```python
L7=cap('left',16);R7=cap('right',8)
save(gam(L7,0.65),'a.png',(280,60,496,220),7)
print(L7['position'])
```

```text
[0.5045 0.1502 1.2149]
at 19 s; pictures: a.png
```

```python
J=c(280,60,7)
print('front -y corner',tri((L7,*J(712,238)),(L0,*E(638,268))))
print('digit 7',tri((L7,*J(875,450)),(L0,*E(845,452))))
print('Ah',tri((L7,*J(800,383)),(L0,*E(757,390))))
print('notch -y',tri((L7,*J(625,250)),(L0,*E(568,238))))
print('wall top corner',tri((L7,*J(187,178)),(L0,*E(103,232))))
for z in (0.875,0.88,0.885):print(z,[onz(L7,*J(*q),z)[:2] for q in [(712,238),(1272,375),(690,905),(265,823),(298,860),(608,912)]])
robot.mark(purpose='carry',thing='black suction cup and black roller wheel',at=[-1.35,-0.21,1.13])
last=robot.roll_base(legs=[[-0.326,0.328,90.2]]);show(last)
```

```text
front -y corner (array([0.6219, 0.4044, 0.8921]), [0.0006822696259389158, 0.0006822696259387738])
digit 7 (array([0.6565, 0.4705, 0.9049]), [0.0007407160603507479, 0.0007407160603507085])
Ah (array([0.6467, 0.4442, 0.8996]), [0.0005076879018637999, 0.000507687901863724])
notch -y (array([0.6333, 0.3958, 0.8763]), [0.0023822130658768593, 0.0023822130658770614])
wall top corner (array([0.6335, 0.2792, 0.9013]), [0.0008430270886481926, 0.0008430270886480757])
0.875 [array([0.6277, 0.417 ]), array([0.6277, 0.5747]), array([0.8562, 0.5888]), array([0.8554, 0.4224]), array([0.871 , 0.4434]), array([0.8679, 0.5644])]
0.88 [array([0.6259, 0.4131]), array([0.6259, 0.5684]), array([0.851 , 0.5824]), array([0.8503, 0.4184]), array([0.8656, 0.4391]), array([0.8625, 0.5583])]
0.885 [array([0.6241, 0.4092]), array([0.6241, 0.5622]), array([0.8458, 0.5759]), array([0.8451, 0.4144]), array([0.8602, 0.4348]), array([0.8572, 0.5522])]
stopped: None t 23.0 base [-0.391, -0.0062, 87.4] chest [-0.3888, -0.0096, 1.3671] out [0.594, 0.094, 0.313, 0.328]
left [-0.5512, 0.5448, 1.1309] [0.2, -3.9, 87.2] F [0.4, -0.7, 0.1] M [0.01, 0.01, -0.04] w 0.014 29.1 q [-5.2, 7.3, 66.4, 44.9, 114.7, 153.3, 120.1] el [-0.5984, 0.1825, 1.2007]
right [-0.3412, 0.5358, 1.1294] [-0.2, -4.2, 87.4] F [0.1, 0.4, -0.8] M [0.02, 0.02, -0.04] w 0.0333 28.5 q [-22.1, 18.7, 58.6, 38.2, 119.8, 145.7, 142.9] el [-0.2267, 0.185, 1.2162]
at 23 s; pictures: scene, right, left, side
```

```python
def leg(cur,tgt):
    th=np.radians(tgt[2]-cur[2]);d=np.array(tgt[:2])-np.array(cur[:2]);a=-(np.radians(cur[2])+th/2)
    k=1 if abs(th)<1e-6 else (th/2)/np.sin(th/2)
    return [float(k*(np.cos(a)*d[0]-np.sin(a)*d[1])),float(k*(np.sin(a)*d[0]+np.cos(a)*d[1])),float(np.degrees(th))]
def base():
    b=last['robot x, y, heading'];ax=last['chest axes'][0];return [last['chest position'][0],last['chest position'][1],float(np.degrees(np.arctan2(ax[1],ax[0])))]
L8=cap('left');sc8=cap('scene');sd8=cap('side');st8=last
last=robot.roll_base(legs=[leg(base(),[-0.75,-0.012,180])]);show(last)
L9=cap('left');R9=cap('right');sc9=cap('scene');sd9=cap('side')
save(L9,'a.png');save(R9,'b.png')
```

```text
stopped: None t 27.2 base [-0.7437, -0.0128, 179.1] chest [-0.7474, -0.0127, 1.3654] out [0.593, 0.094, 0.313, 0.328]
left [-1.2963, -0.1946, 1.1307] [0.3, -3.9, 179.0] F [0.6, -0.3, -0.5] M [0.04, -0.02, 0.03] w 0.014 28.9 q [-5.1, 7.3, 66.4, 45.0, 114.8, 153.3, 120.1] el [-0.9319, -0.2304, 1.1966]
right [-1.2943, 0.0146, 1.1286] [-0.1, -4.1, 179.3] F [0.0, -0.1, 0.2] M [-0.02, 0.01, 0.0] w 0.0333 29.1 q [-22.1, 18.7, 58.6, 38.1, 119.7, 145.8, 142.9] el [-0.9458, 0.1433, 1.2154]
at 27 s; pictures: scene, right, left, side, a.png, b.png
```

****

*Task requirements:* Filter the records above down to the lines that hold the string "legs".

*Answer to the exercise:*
last=robot.roll_base(legs=[[-0.326,0.328,90.2]]);show(last)
last=robot.roll_base(legs=[leg(base(),[-0.75,-0.012,180])]);show(last)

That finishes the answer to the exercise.